The SFF-model was developed based on Monte Carlo simulations where the single fiber fluorescence signal was defined as the ratio of collected fluorescence photons (TMCP) and excitation photons launched (TXPL).

{F_{S F}^{M C}}_{ratio} = \frac{T M C P}{T X P L}

Experimentally, we define the SFF ratio as

{F_{S F}^{\exp}}_{ratio} (λ_{m}) = \frac{F_{S F}^{\exp} (λ_{m})}{P_{laser}} \frac{λ_{m}}{λ_{x}}

Here

F_{S F}^{\exp} (λ_{m})

[mW nm⁻¹] is the fluorescence collected by the single fiber and P_laser [mW] is the laser power at the distal end of the single fiber; the ratio of excitation and emission wavelengths corrects for the enery difference of photons at these different wavelengths. In an experimental setup, the total amount of measured fluorescent photons

F_{S F}^{meas} (λ_{m})

[counts s⁻¹ nm⁻¹] is the product of the fluorescence collected by the single fiber,

F_{S F}^{\exp} (λ_{m})

, and the wavelength dependent transmission efficiency (including detector sensitivity) of the optical setup, T_f (λ_m) [counts mJ⁻¹]:

F_{S F}^{meas} (λ_{m}) = F_{S F}^{\exp} (λ_{m}) T_{f} (λ_{m})

To retreive

F_{S F}^{\exp}

from a measurement of

F_{S F}^{meas}

, we will determine T_f in a 2-step system calibration. First, a relative spectral calibration is performed by collecting a spectrum (I_cal(λ)) of a broadband calibrated light source of which the spectral output is known (in our case HL-2000-CAL, Ocean Optics, Duiven, Netherlands)).

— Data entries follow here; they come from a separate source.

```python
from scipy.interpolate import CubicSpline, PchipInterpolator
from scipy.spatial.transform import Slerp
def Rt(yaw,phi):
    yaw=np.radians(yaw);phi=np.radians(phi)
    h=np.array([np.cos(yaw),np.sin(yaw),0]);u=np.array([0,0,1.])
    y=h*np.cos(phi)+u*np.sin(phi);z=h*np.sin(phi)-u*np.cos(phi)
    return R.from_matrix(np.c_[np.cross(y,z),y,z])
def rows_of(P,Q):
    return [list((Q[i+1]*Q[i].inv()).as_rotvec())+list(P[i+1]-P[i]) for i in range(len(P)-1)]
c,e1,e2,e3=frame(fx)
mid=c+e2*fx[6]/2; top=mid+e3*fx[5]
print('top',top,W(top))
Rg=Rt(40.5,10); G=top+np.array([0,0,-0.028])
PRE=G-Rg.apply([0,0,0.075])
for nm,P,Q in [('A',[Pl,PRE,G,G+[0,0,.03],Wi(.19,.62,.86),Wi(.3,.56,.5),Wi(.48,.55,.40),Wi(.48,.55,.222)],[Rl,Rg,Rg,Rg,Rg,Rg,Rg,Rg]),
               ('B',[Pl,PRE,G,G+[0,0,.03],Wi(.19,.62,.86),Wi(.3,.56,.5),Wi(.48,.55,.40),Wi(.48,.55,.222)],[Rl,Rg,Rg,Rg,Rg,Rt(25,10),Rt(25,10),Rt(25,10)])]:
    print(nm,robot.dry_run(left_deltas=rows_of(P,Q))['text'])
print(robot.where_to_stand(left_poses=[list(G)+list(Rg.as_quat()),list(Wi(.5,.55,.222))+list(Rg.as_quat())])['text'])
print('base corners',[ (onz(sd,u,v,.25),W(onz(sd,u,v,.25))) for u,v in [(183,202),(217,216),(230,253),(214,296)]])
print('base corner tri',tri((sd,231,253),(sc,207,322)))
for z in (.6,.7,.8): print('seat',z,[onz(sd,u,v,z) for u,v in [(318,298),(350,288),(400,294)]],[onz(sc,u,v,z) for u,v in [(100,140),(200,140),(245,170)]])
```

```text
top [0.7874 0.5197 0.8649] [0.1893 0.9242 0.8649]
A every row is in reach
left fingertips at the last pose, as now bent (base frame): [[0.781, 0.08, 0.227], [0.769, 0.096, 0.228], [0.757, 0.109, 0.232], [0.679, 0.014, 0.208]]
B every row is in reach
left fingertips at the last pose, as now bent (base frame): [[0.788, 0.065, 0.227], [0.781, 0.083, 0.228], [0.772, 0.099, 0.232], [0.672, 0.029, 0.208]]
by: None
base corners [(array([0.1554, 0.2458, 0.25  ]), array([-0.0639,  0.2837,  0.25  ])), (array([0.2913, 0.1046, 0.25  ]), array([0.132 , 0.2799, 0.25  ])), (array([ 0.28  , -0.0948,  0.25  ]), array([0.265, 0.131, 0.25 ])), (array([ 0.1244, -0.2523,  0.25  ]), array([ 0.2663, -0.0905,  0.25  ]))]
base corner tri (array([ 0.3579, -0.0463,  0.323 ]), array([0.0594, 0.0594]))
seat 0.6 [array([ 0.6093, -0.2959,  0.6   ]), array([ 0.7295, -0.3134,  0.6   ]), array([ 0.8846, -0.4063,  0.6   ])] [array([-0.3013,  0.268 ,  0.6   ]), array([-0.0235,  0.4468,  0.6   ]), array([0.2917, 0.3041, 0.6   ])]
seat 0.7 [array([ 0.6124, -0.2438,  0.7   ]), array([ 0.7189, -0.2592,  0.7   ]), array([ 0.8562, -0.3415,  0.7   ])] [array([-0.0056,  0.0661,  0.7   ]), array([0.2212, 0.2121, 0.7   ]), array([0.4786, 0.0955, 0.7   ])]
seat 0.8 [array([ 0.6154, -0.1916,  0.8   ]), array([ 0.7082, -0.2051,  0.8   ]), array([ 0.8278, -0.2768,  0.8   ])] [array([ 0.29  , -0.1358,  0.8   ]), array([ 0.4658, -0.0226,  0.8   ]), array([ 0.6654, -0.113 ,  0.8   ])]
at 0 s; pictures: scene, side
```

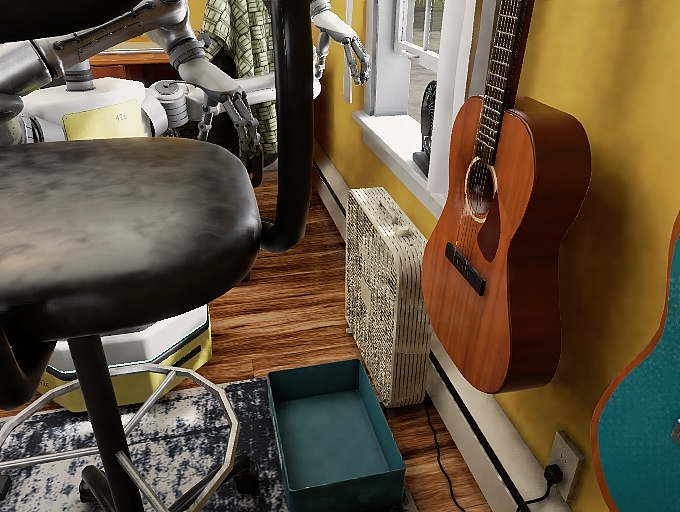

I_{cal} (λ) = α P_{cal}^{abs} (λ) T_{f} (λ)

Here

P_{cal}^{abs} (λ)

[mW nm⁻¹ cm⁻²] is the absolute power spectrum of the calibrated light source as provided by the supplier and α [cm²] is a wavelength-independent coupling factor that accounts for the fact that only a portion of the specified power from the calibrated lamp is coupled into the fiber. For the determination of α, which calibrates the system to an absolute intensity scale, a second calibration step is required.

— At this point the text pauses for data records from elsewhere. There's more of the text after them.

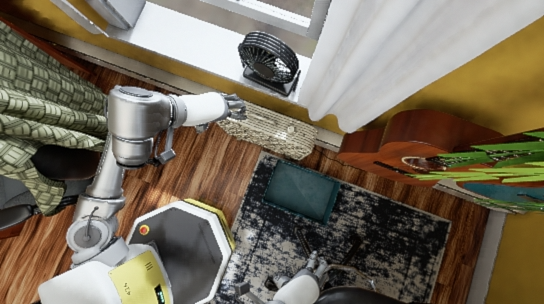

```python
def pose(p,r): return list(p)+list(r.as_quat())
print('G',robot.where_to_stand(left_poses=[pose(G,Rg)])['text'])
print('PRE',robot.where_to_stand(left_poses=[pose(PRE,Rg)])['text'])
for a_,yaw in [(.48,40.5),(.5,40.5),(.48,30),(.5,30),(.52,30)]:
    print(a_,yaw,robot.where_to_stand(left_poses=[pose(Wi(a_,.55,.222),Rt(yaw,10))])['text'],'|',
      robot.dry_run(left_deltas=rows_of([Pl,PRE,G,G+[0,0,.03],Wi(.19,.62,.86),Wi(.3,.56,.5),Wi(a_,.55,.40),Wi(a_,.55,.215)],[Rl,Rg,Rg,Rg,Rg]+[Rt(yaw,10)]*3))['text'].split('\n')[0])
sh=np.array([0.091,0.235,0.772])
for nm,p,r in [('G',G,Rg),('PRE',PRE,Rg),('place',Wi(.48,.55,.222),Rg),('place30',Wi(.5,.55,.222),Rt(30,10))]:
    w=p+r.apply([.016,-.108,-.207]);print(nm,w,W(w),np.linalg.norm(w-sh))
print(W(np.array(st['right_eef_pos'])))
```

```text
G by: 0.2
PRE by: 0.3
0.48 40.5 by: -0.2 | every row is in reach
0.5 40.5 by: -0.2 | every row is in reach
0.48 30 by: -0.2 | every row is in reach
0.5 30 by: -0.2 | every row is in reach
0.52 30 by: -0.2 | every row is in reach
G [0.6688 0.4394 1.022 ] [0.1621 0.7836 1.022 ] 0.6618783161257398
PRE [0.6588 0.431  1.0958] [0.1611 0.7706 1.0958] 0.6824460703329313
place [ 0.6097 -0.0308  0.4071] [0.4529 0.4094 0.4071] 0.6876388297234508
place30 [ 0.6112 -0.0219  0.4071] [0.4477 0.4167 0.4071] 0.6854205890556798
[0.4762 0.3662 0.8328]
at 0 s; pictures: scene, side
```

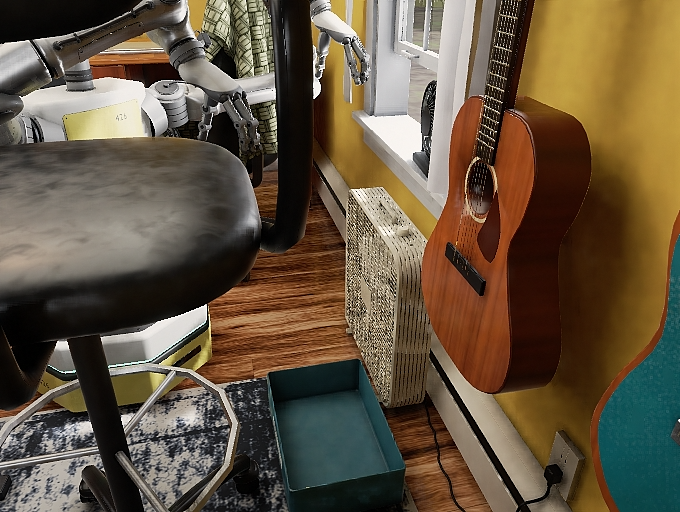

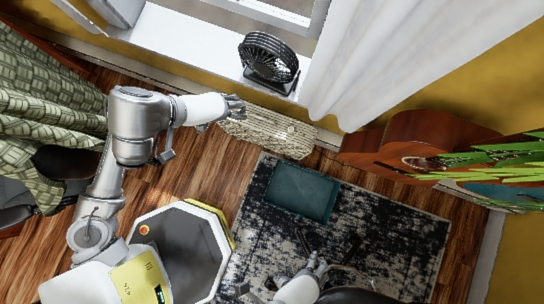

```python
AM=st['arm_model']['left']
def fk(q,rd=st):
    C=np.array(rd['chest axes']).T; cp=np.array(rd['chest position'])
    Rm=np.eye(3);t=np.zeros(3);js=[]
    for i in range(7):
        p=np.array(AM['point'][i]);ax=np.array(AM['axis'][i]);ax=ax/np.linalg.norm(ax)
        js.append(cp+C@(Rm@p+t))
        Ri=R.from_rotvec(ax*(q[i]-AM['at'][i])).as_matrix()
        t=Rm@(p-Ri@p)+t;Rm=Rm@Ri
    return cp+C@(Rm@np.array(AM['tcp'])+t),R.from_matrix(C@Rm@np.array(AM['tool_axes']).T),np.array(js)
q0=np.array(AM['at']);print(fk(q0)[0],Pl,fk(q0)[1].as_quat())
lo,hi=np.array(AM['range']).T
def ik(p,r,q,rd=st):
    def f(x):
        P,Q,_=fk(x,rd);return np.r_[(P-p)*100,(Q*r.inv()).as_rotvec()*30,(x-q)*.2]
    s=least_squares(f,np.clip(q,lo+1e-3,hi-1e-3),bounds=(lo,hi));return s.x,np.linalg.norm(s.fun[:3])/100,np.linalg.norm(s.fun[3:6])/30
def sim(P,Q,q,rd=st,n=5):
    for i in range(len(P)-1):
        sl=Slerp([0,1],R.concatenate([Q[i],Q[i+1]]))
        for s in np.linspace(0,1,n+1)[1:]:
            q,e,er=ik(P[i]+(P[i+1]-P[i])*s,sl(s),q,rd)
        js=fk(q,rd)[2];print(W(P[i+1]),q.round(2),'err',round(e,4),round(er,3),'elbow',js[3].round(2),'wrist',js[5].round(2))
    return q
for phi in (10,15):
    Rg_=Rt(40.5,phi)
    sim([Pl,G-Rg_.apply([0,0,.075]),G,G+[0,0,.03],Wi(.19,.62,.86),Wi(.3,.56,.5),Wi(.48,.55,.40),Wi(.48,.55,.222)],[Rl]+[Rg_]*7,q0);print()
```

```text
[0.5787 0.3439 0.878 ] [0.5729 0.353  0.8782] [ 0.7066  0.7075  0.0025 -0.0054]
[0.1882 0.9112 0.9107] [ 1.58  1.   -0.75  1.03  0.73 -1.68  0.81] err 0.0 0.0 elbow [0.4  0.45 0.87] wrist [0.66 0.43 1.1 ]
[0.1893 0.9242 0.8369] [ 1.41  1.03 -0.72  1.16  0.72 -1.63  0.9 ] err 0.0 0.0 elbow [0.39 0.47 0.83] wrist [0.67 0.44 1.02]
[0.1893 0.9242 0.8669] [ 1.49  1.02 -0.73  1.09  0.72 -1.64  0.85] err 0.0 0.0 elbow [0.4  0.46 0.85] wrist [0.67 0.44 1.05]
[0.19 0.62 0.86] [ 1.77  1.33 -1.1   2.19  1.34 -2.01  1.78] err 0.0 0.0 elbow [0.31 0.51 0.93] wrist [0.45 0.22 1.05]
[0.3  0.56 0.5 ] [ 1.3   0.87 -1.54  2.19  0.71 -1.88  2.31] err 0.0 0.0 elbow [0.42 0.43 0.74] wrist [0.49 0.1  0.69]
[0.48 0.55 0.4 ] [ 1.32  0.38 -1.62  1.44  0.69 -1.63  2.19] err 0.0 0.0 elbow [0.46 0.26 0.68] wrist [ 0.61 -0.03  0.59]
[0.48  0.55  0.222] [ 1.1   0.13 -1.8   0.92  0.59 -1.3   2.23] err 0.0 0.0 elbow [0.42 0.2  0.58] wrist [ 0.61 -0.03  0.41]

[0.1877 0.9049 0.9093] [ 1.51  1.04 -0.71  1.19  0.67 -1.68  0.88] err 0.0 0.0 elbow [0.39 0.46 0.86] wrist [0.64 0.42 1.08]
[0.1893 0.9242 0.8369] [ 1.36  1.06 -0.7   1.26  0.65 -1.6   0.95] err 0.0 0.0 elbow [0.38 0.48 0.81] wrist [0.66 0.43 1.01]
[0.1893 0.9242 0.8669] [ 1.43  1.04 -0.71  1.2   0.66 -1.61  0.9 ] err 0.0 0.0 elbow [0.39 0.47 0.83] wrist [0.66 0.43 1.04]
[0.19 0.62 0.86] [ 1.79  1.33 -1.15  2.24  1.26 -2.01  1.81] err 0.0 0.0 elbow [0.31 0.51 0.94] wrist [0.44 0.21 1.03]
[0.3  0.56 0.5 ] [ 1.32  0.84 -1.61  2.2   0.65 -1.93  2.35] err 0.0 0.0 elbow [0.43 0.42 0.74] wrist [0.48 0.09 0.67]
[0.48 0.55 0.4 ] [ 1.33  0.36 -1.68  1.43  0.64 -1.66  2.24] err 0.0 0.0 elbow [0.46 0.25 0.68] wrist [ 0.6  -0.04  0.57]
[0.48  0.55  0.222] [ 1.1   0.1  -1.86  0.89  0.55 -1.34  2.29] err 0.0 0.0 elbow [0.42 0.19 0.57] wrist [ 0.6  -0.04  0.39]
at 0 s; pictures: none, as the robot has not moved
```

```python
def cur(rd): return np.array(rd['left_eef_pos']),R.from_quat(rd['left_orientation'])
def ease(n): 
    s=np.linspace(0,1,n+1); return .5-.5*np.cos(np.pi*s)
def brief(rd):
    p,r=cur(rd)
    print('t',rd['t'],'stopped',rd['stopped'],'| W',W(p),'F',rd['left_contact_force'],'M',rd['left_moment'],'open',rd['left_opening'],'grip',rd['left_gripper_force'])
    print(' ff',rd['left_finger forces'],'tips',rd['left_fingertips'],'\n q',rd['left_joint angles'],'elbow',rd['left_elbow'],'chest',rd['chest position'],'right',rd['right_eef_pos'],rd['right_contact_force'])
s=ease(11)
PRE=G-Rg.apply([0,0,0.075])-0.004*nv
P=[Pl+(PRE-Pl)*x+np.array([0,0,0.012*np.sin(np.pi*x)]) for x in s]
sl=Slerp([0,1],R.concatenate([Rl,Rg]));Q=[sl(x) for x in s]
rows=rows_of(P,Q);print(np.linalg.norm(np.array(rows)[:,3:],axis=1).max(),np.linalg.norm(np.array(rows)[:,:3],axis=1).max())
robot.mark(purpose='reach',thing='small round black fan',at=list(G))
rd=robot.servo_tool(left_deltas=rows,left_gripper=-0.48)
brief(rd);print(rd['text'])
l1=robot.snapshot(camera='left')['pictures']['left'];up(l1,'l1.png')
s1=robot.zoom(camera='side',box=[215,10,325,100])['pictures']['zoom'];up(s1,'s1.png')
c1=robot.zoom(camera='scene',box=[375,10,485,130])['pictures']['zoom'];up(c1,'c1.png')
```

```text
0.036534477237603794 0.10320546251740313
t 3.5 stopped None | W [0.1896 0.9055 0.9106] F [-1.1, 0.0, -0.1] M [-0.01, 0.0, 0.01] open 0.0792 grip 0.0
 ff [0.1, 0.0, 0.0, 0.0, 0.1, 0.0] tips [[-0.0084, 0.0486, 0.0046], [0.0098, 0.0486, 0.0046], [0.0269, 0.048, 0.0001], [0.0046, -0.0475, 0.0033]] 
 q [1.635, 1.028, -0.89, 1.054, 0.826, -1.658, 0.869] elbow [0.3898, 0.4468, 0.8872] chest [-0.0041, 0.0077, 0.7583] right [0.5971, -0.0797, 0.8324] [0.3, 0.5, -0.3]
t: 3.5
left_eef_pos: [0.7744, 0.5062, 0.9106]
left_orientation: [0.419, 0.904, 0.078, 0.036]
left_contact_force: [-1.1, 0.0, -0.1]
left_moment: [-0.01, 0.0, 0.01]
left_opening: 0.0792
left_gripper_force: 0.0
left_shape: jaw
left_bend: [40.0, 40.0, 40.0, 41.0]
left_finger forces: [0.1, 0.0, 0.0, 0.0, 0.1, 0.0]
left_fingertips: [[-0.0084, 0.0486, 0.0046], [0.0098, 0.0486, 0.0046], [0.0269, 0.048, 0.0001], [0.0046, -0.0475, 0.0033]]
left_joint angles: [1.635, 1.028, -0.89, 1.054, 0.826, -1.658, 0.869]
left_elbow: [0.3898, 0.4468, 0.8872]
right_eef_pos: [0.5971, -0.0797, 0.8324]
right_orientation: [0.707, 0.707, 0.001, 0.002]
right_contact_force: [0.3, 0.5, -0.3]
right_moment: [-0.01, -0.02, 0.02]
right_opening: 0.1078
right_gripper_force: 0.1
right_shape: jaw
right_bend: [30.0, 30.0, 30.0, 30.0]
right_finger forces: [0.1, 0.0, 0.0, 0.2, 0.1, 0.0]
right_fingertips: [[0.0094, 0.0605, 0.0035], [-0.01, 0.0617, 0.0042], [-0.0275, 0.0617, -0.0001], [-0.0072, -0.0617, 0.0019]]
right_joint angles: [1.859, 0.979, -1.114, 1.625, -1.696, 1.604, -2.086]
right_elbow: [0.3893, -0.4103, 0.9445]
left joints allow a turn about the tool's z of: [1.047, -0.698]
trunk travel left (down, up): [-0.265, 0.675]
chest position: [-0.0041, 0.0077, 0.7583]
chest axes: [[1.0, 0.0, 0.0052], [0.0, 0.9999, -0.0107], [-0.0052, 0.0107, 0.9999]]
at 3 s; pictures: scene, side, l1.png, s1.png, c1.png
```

In the second calibration step, a light source with a narrow bandwidth (e.g. laser or LED) is used. The wavelength of the light source is only of secondary importance; it should preferably be in a range of high system transmission efficiency to provide a good signal-to-noise ratio. In our case we have used an LED of 780 nm which is coupled into the system as shown in Fig. 3. Light from the LED is guided through the single fiber and exits the probe at its distal end. The wavelength-integrated power out of the fiber is measured with an integrating sphere ( $P_{LED}^{meas}$ [mW]) and a reflectance spectrum is recorded by submerging the probe tip into a calibration phantom with a known reflectance (R_IL(λ) [−]). Here we use a phantom that contains Intralipid as scatterer with a μ′_s (600nm)= 1.8 mm⁻¹ [25]. Its absolute single fiber reflectance R_IL(λ) for all used fiber diameters was previously determined through Monte Carlo simulations.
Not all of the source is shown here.